The Plot... If you need the plot, that means you don't understand the Star Wars universe, and there's just too much to give you. If you understand the Star Wars lore, then you don't need the plot, thereby rendering this paragraph useless.

Why Its in The Dave100... How could it not be? I'll get calls on this one, ranking it so low... then again, when one remembers the ewoks, I might get calls complaining its too high. While Return is the least satisfying of the original trilogy (though better than any that came after it), it has its moments... lots of them... the battle on Jabba's barge... Yoda's final stand... the Battle of Endor (yes, yes, even with the ewoks...)... the final duel between father and son on the Death Star...
Of course, there's something about what you know now, having seen Phantom Menace, Attack of the Clones and Revenge of the Sith, that kind of ruins what you only knew then in Return. Somehow, having seen Anakin only as a half-human, half-droid, turning from evil to good at the very end kind of takes a hit when you, through only the fault of having seen the latest three flicks, think of Jake Lloyd, mitachlorians, Hayden Christiansen and Amidala dying of... a broken heart??!!
But I would be totally remiss if I didn't say these four words... Princess. Leia. Gold. Bikini.
It seems that Carrie Fisher complained about her costumes in the previous two movies. She said they were so long, you could not tell "she was a woman". Those complaints led to the infamous gold bikini. The costume became something of a running joke among the crew, because the metal framework that held the top together meant that the costume didn't move well with her. Since Fisher didn't like the industry standard solution of using double-sided tape, it became necessary before each take to have a wardrobe person check to ensure that her breasts were still snug inside the costume top (and several scenes had to be re-shot when "wardrobe malfunctions" occurred). She's actually been quoted as saying, "When I bent over, you could see all the way to Ohio..."
The gold bikini is legend. At the Star Wars Celebration III a few years back, we ran into a number of those very costumes--some of which should have worn them, some who should not have. It does have its own cult following, as exampled by this website (note the instructions that participants must be female)

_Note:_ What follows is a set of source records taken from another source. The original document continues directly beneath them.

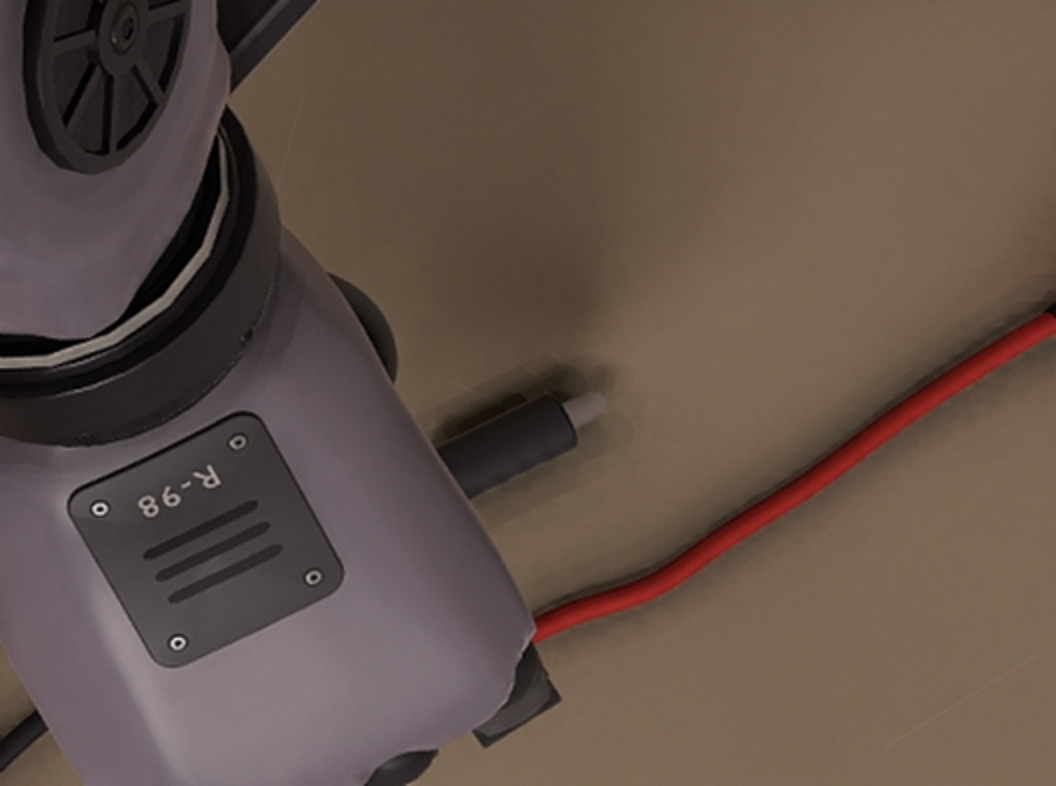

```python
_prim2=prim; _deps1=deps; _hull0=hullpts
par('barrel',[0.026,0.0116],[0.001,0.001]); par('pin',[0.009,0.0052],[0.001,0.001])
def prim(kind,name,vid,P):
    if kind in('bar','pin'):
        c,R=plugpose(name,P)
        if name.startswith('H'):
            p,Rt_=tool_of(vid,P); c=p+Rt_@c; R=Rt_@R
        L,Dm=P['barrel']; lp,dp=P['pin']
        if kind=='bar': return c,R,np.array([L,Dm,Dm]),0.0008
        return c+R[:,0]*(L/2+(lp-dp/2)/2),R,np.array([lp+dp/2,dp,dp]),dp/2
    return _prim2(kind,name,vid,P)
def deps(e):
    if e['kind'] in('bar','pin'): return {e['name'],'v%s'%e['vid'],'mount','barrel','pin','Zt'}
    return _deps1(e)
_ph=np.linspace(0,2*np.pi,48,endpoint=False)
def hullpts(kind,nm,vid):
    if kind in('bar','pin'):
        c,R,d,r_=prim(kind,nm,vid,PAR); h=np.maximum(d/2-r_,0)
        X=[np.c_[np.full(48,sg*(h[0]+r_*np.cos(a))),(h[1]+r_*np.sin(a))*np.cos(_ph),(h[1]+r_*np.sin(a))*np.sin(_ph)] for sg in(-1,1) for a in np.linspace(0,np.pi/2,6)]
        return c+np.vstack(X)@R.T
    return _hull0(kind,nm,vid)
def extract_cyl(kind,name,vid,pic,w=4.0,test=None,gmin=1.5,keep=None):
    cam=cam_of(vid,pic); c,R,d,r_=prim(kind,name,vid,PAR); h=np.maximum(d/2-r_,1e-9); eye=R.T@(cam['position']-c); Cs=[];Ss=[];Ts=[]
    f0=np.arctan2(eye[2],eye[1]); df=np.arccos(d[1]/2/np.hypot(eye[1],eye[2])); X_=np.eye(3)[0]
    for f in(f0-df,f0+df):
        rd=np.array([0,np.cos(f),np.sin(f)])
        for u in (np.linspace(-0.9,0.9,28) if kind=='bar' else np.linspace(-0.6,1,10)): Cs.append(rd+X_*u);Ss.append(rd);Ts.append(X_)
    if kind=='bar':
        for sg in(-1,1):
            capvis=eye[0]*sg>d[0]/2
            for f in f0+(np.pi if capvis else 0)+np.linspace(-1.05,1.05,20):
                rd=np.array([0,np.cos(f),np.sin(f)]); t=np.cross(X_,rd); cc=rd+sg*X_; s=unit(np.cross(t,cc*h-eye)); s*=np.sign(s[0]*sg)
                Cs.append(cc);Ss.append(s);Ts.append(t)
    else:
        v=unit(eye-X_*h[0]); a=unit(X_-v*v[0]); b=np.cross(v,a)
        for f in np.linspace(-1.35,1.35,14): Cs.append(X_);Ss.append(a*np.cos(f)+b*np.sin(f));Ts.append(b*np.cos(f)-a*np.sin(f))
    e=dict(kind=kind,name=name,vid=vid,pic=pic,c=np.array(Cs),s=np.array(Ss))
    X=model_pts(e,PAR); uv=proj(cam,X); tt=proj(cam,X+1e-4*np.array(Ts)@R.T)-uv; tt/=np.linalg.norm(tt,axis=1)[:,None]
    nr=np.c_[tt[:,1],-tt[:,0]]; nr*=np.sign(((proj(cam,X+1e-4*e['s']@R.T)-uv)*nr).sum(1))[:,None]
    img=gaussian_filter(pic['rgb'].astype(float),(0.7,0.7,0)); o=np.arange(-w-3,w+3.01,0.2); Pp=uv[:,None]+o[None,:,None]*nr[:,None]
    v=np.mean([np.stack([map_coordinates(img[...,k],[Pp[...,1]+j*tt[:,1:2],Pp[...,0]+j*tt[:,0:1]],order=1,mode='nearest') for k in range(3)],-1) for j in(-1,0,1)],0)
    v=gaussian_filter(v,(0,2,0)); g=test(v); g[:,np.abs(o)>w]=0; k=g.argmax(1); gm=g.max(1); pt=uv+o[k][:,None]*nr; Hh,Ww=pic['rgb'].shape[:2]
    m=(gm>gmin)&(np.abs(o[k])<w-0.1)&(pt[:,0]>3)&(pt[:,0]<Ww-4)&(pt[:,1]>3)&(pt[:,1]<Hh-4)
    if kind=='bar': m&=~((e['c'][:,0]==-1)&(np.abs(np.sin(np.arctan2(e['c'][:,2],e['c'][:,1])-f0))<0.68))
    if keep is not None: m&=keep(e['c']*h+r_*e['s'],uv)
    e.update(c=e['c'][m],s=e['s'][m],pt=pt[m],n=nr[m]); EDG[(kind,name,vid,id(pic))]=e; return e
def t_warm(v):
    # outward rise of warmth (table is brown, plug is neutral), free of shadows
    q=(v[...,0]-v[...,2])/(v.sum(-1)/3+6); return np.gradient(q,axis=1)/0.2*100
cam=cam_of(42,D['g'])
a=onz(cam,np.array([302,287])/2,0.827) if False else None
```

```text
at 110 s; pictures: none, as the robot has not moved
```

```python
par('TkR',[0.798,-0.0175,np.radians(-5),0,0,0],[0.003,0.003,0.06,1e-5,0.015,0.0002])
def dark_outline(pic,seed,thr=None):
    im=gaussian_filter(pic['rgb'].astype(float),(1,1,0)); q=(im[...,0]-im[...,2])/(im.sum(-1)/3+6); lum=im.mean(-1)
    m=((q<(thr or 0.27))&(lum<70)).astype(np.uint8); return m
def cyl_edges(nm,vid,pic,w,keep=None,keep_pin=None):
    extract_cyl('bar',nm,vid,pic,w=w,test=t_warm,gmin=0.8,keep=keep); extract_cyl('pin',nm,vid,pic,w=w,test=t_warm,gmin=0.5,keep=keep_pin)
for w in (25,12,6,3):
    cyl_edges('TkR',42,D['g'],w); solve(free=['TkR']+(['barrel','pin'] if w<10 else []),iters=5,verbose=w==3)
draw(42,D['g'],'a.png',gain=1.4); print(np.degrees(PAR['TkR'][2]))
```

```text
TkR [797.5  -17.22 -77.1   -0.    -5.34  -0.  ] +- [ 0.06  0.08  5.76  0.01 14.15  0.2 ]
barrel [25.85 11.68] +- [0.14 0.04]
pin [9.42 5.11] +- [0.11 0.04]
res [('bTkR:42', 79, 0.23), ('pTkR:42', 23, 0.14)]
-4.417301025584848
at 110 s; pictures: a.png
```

Let's be real, here... for every guy who is about 30 to about 35, you know that you discovered the fairer sex not by the cute girl with pigtails in the schoolyard, or not by Ms. Martinez, the lovely teacher teaching you 2nd grade math... no, no... you learned about women from two women... Princess Leia and Daisy Duke. We didn't know what we would do with them, we didn't know what those things even were, we didn't know what made us oooh and ahhh at 7 years old... we only knew that Princess Leia and Daisy Duke were the most beautiful girls in the world. Well, them and Misty Kimble, in my 4th grade class, my first official real crush who wasn't a celebrity.
Random Trivia... Endor is the name of a place in the Bible; it's a village found in Biblical Israel's territory of Isaachar, where king Saul went on the eve of his final battle with the Phillistines and came across "The Witch of Endor". It also the Elvish name for Middle-Earth in J.R.R. Tolkien's "Lord of the Rings".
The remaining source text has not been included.